The City of Stawell was a local government area about 230 km west-northwest of Melbourne, the state capital of Victoria, Australia. The city covered an area of 23.73 km2, and existed from 1869 until 1995. Its area was surrounded by the separate and largely rural Shire of Stawell.

==History==

Stawell was incorporated as a borough on 12 November 1869, and became a town on 18 September 1957. It was proclaimed a city on 12 November 1989.

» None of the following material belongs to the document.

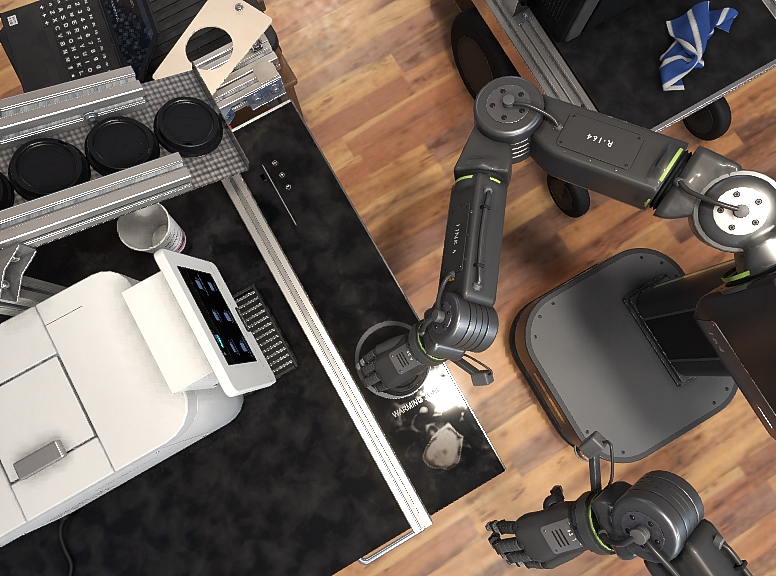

On 20 January 1995, the City of Stawell was abolished, and along with the Town of St Arnaud and parts of the Shires of Ararat, Avoca, Donald, Dunmunkle, Kara Kara, Stawell and the Grampians National Park section of the Shire of Wimmera, was merged into the newly created Shire of Northern Grampians.

===Wards===
The City of Stawell was at one stage divided into wards, but they were abolished on 27 January 1965, after which the twelve councillors represented the entire area.

==Population==

| Year | Population |
|---|---|
| 1954 | 5,463 |
| 1958 | 5,810* |
| 1961 | 5,506 |
| 1966 | 5,904 |
| 1971 | 5,800 |
| 1976 | 5,830 |
| 1981 | 6,160 |
| 1986 | 6,252 |
| 1991 | 6,339 |

- Estimate in the 1958 Victorian Year Book.